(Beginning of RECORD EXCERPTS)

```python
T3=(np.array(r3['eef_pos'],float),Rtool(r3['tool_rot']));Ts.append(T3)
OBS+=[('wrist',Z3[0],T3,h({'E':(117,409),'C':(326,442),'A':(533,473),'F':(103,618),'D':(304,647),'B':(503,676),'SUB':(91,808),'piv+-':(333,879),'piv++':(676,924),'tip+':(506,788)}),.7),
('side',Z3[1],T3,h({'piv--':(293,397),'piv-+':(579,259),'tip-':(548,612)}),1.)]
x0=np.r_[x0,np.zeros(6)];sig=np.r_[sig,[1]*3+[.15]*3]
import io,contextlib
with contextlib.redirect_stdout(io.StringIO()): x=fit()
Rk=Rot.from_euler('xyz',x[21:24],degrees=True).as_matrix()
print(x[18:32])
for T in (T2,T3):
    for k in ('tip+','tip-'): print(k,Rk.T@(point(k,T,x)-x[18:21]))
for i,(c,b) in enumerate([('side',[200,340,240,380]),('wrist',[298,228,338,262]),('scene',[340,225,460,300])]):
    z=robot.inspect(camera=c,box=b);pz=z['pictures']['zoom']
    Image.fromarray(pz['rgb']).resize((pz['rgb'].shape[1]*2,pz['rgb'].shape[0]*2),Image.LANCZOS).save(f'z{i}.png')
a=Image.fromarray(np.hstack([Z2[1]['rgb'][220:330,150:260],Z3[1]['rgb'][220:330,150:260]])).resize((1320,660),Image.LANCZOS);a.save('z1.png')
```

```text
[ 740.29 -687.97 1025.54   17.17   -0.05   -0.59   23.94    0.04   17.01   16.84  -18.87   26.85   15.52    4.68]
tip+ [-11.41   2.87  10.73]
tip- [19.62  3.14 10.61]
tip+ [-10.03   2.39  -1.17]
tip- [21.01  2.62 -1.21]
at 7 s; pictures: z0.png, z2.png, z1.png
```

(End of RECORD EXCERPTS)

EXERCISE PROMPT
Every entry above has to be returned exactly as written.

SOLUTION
```python
T3=(np.array(r3['eef_pos'],float),Rtool(r3['tool_rot']));Ts.append(T3)
OBS+=[('wrist',Z3[0],T3,h({'E':(117,409),'C':(326,442),'A':(533,473),'F':(103,618),'D':(304,647),'B':(503,676),'SUB':(91,808),'piv+-':(333,879),'piv++':(676,924),'tip+':(506,788)}),.7),
('side',Z3[1],T3,h({'piv--':(293,397),'piv-+':(579,259),'tip-':(548,612)}),1.)]
x0=np.r_[x0,np.zeros(6)];sig=np.r_[sig,[1]*3+[.15]*3]
import io,contextlib
with contextlib.redirect_stdout(io.StringIO()): x=fit()
Rk=Rot.from_euler('xyz',x[21:24],degrees=True).as_matrix()
print(x[18:32])
for T in (T2,T3):
    for k in ('tip+','tip-'): print(k,Rk.T@(point(k,T,x)-x[18:21]))
for i,(c,b) in enumerate([('side',[200,340,240,380]),('wrist',[298,228,338,262]),('scene',[340,225,460,300])]):
    z=robot.inspect(camera=c,box=b);pz=z['pictures']['zoom']
    Image.fromarray(pz['rgb']).resize((pz['rgb'].shape[1]*2,pz['rgb'].shape[0]*2),Image.LANCZOS).save(f'z{i}.png')
a=Image.fromarray(np.hstack([Z2[1]['rgb'][220:330,150:260],Z3[1]['rgb'][220:330,150:260]])).resize((1320,660),Image.LANCZOS);a.save('z1.png')
```

```text
[ 740.29 -687.97 1025.54   17.17   -0.05   -0.59   23.94    0.04   17.01   16.84  -18.87   26.85   15.52    4.68]
tip+ [-11.41   2.87  10.73]
tip- [19.62  3.14 10.61]
tip+ [-10.03   2.39  -1.17]
tip- [21.01  2.62 -1.21]
at 7 s; pictures: z0.png, z2.png, z1.png
```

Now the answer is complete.